Yellen, Powell say more needed to limit US economic damage

Treasury Secretary Janet Yellen and Federal Reserve Chairman Jerome Powell told Congress on Tuesday that more must be done to limit the economic damage from the coronavirus pandemic.

In this Feb. 5, 2021 file photo, Treasury Secretary Janet Yellen speaks during a virtual roundtable with participants from Black Chambers of Commerce across the country to discuss the American Rescue Plan in Washington. (Photo: AP)

Powell also reiterated that he does not expect programs aimed at reviving the economy will trigger unwanted inflation.

Both officials struck upbeat notes about the U.S. economy's outlook in their appearances Tuesday before the House Financial Services Committee. They said that, while there are encouraging signs of a rebound, it is important that government support continue in order to make sure the millions of people who have lost jobs can return to the labor market.
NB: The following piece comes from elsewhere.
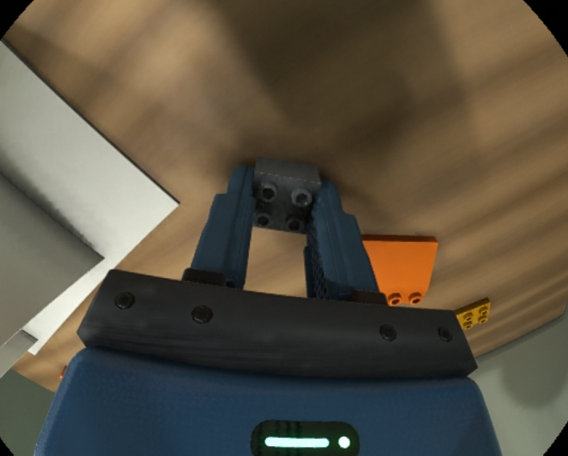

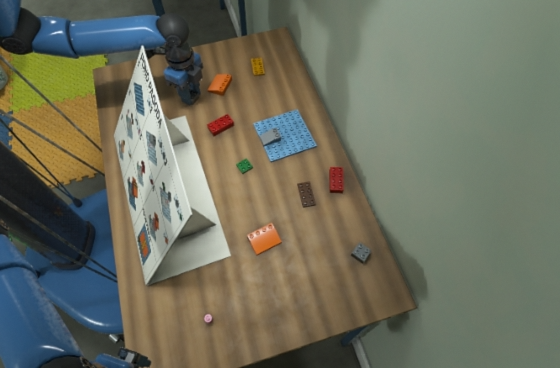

Several Republican lawmakers expressed worries that run-way inflation could be triggered by the more than $4 trillion in support provided by Congress last year, the Biden administration's recently approved $1.9 trillion support package, coupled with the Fed's ultra-low interest rates.

Addressing those concerns, Powell said that the Fed remains strongly committed to its two policies goals of achieving maximum employment and stable prices, which it interprets as price increases averaging 2% per year.

As progress is made against the virus and the economy opens, the Fed expects inflation will rise over the course of this year, he said.

"Our best view is that the effect on inflation will be neither particularly large or persistent," Powell said. And as he has done in the past, he said that if inflation did start to increase in worrisome ways, the Fed had the tools necessary through its control of interest rates to keep it under control.

Republicans lawmakers pressed Yellen about reports the administration is preparing a new $3 trillion "Build Back Better" spending plan for infrastructure projects and improving education and job training. The measure would be partly financed by increasing taxes on the wealthy and corporations.

Yellen said that the administration is considering boosting the corporate tax rate from the current 21% to 28%. It was cut in the Trump administration from 35% as part of the 2017 tax bill.

"We have had a global race to the bottom in corporate taxation and we hope to put an end to that," Yellen said.

Rep. Barry Loudermilk, R-Ga., cited comments from critics that the administration's relief package was more than six times larger than it needed to be. Yellen said that the country has lost 9.5 million jobs and if discouraged workers are counted, the jobless rate now would be over 9%.

"We have a huge problem of joblessness" that needs to be addressed, Yellen said.

The Tuesday hearing marked the first joint appearance by Powell and Yellen in their current jobs and it was Yellen's first congressional appearance since taking over as Treasury secretary.

Yellen said the $1.9 trillion American Rescue Plan held out the prospect of returning the country to full employment next year.

"With the passage of the rescue plan, I am confident that people will reach the other side of this pandemic with the foundations of their lives intact," Yellen said.

The economy fell into a deep recession a year ago with an initial loss of 22 million jobs, many of them in service industries such as restaurants and retail stores.

Powell acknowledged that a recovery is far from complete.

The Fed will "not lose sight of the millions of Americans who are still hurting, including lower wage workers in the services sector, African Americans, Hispanics and other minority groups that have been especially hard hit," Powell said.

The Fed kept its benchmark interest rate at a record low of 0% to 0.25% at its meeting last week and even though it significantly boosted its economic forecast, it continued to signal that the benchmark rate would remain unchanged through 2023.

Under the March 2020 COVID-19 relief law, the Treasury secretary and Fed chairman are required to testify before Congress on a quarterly basis to provide updates. Powell and Yellen will appear Wednesday before the Senate Banking Committee.

Yellen on Tuesday pledged a rapid rollout from the Treasury of the new relief plan. She noted that within the first week after the legislation was signed into law, the Treasury and the IRS have distributed more than 90 million direct payments which provide $1,400 to qualifying individuals.

Yellen said since she took office two months ago, she has been focused on making sure that relief gets quickly to the areas of greatest need such as the "smallest small businesses, which are disproportionately owned by women and people of color."

Yellen said the Paycheck Protection Program created by last year's legislation often did not reach the smallest businesses. She said Treasury is working with the Small Business Administration to "tweak" how the program is implemented so that the loans, which the government forgives if businesses don't lay off their workers, can reach millions more microbusinesses, especially those in rural and low-income areas.

The new relief package will also provide more than $30 billion to help renters and homeowners at risk of being evicted, Yellen said. She said the Trump administration had put in place rules that required tenants and landlords to provide a large amount of documentation to get rental assistance, documentation that the Biden administration is reducing.

"We're cutting through the red tape for them, while still taking reasonable steps to prevent fraud and abuse," Yellen said.